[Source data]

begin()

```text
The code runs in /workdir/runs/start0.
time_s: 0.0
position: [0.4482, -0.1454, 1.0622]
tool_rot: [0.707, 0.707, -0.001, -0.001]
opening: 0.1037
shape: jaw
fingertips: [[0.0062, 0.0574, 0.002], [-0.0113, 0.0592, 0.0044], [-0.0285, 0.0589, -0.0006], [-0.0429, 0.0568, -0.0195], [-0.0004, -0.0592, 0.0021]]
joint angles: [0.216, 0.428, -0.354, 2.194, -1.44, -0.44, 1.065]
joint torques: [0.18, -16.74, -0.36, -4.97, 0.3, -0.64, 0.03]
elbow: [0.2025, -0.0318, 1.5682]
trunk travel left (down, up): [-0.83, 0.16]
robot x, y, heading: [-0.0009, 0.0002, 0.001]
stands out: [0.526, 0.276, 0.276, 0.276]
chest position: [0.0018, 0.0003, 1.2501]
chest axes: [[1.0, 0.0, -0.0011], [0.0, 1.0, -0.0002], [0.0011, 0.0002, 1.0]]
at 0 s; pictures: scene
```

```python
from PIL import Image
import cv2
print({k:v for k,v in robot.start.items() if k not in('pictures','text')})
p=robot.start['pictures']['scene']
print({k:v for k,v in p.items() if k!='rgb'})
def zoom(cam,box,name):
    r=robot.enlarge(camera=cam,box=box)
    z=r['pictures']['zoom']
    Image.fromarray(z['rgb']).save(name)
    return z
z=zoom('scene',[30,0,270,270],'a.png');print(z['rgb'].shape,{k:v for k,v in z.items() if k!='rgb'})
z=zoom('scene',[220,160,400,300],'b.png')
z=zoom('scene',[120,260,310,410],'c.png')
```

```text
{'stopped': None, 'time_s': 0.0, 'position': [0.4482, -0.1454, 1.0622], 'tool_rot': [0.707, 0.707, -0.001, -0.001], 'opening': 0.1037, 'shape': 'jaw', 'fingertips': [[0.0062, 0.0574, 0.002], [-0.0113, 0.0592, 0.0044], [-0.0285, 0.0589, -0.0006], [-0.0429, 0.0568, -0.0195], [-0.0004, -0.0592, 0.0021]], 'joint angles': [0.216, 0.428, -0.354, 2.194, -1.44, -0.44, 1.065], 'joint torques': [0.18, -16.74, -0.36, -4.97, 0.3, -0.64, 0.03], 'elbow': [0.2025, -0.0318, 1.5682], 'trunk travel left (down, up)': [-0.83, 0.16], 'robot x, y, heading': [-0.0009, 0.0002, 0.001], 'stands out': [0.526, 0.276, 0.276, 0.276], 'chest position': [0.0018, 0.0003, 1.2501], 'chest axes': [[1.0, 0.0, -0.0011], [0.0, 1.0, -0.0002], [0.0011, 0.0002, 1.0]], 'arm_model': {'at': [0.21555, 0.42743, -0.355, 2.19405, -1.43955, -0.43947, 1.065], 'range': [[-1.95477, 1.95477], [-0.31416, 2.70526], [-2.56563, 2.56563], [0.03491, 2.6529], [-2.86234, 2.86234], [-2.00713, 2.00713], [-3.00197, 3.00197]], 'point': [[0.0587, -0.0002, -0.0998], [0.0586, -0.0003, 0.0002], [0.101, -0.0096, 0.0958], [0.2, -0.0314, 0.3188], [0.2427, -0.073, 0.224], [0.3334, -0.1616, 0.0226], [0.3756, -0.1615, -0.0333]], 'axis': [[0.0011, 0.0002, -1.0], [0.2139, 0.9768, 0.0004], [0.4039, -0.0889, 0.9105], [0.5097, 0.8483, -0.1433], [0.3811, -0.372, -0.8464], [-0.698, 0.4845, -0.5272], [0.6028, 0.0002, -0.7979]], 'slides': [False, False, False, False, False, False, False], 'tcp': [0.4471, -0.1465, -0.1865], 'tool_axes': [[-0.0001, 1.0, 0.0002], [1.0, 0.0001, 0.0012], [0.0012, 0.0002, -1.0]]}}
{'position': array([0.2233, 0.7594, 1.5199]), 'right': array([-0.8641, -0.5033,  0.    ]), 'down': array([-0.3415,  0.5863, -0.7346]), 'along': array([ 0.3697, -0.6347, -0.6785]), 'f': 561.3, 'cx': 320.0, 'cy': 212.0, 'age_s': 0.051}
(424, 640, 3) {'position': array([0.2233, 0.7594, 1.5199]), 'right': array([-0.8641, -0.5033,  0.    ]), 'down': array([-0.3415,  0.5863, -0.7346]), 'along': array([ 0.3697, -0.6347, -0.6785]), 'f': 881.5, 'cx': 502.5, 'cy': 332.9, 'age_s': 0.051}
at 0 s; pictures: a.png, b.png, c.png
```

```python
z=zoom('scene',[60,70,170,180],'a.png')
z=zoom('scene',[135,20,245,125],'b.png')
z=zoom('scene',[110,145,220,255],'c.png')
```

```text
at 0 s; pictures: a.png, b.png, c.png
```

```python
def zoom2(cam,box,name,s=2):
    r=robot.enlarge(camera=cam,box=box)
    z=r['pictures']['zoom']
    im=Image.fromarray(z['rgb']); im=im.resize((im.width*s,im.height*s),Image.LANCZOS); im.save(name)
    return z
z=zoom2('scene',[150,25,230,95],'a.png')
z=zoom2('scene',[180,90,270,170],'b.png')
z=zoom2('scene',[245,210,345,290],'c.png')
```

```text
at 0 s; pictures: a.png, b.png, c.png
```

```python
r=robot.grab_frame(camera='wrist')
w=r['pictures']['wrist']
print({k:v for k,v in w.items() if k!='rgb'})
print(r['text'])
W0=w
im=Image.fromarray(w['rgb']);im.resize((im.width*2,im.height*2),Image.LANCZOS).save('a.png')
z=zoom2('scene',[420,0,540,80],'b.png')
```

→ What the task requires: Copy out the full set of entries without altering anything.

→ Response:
begin()

```text
The code runs in /workdir/runs/start0.
time_s: 0.0
position: [0.4482, -0.1454, 1.0622]
tool_rot: [0.707, 0.707, -0.001, -0.001]
opening: 0.1037
shape: jaw
fingertips: [[0.0062, 0.0574, 0.002], [-0.0113, 0.0592, 0.0044], [-0.0285, 0.0589, -0.0006], [-0.0429, 0.0568, -0.0195], [-0.0004, -0.0592, 0.0021]]
joint angles: [0.216, 0.428, -0.354, 2.194, -1.44, -0.44, 1.065]
joint torques: [0.18, -16.74, -0.36, -4.97, 0.3, -0.64, 0.03]
elbow: [0.2025, -0.0318, 1.5682]
trunk travel left (down, up): [-0.83, 0.16]
robot x, y, heading: [-0.0009, 0.0002, 0.001]
stands out: [0.526, 0.276, 0.276, 0.276]
chest position: [0.0018, 0.0003, 1.2501]
chest axes: [[1.0, 0.0, -0.0011], [0.0, 1.0, -0.0002], [0.0011, 0.0002, 1.0]]
at 0 s; pictures: scene
```

```python
from PIL import Image
import cv2
print({k:v for k,v in robot.start.items() if k not in('pictures','text')})
p=robot.start['pictures']['scene']
print({k:v for k,v in p.items() if k!='rgb'})
def zoom(cam,box,name):
    r=robot.enlarge(camera=cam,box=box)
    z=r['pictures']['zoom']
    Image.fromarray(z['rgb']).save(name)
    return z
z=zoom('scene',[30,0,270,270],'a.png');print(z['rgb'].shape,{k:v for k,v in z.items() if k!='rgb'})
z=zoom('scene',[220,160,400,300],'b.png')
z=zoom('scene',[120,260,310,410],'c.png')
```

```text
{'stopped': None, 'time_s': 0.0, 'position': [0.4482, -0.1454, 1.0622], 'tool_rot': [0.707, 0.707, -0.001, -0.001], 'opening': 0.1037, 'shape': 'jaw', 'fingertips': [[0.0062, 0.0574, 0.002], [-0.0113, 0.0592, 0.0044], [-0.0285, 0.0589, -0.0006], [-0.0429, 0.0568, -0.0195], [-0.0004, -0.0592, 0.0021]], 'joint angles': [0.216, 0.428, -0.354, 2.194, -1.44, -0.44, 1.065], 'joint torques': [0.18, -16.74, -0.36, -4.97, 0.3, -0.64, 0.03], 'elbow': [0.2025, -0.0318, 1.5682], 'trunk travel left (down, up)': [-0.83, 0.16], 'robot x, y, heading': [-0.0009, 0.0002, 0.001], 'stands out': [0.526, 0.276, 0.276, 0.276], 'chest position': [0.0018, 0.0003, 1.2501], 'chest axes': [[1.0, 0.0, -0.0011], [0.0, 1.0, -0.0002], [0.0011, 0.0002, 1.0]], 'arm_model': {'at': [0.21555, 0.42743, -0.355, 2.19405, -1.43955, -0.43947, 1.065], 'range': [[-1.95477, 1.95477], [-0.31416, 2.70526], [-2.56563, 2.56563], [0.03491, 2.6529], [-2.86234, 2.86234], [-2.00713, 2.00713], [-3.00197, 3.00197]], 'point': [[0.0587, -0.0002, -0.0998], [0.0586, -0.0003, 0.0002], [0.101, -0.0096, 0.0958], [0.2, -0.0314, 0.3188], [0.2427, -0.073, 0.224], [0.3334, -0.1616, 0.0226], [0.3756, -0.1615, -0.0333]], 'axis': [[0.0011, 0.0002, -1.0], [0.2139, 0.9768, 0.0004], [0.4039, -0.0889, 0.9105], [0.5097, 0.8483, -0.1433], [0.3811, -0.372, -0.8464], [-0.698, 0.4845, -0.5272], [0.6028, 0.0002, -0.7979]], 'slides': [False, False, False, False, False, False, False], 'tcp': [0.4471, -0.1465, -0.1865], 'tool_axes': [[-0.0001, 1.0, 0.0002], [1.0, 0.0001, 0.0012], [0.0012, 0.0002, -1.0]]}}
{'position': array([0.2233, 0.7594, 1.5199]), 'right': array([-0.8641, -0.5033,  0.    ]), 'down': array([-0.3415,  0.5863, -0.7346]), 'along': array([ 0.3697, -0.6347, -0.6785]), 'f': 561.3, 'cx': 320.0, 'cy': 212.0, 'age_s': 0.051}
(424, 640, 3) {'position': array([0.2233, 0.7594, 1.5199]), 'right': array([-0.8641, -0.5033,  0.    ]), 'down': array([-0.3415,  0.5863, -0.7346]), 'along': array([ 0.3697, -0.6347, -0.6785]), 'f': 881.5, 'cx': 502.5, 'cy': 332.9, 'age_s': 0.051}
at 0 s; pictures: a.png, b.png, c.png
```

```python
z=zoom('scene',[60,70,170,180],'a.png')
z=zoom('scene',[135,20,245,125],'b.png')
z=zoom('scene',[110,145,220,255],'c.png')
```

```text
at 0 s; pictures: a.png, b.png, c.png
```

```python
def zoom2(cam,box,name,s=2):
    r=robot.enlarge(camera=cam,box=box)
    z=r['pictures']['zoom']
    im=Image.fromarray(z['rgb']); im=im.resize((im.width*s,im.height*s),Image.LANCZOS); im.save(name)
    return z
z=zoom2('scene',[150,25,230,95],'a.png')
z=zoom2('scene',[180,90,270,170],'b.png')
z=zoom2('scene',[245,210,345,290],'c.png')
```

```text
at 0 s; pictures: a.png, b.png, c.png
```

```python
r=robot.grab_frame(camera='wrist')
w=r['pictures']['wrist']
print({k:v for k,v in w.items() if k!='rgb'})
print(r['text'])
W0=w
im=Image.fromarray(w['rgb']);im.resize((im.width*2,im.height*2),Image.LANCZOS).save('a.png')
z=zoom2('scene',[420,0,540,80],'b.png')
```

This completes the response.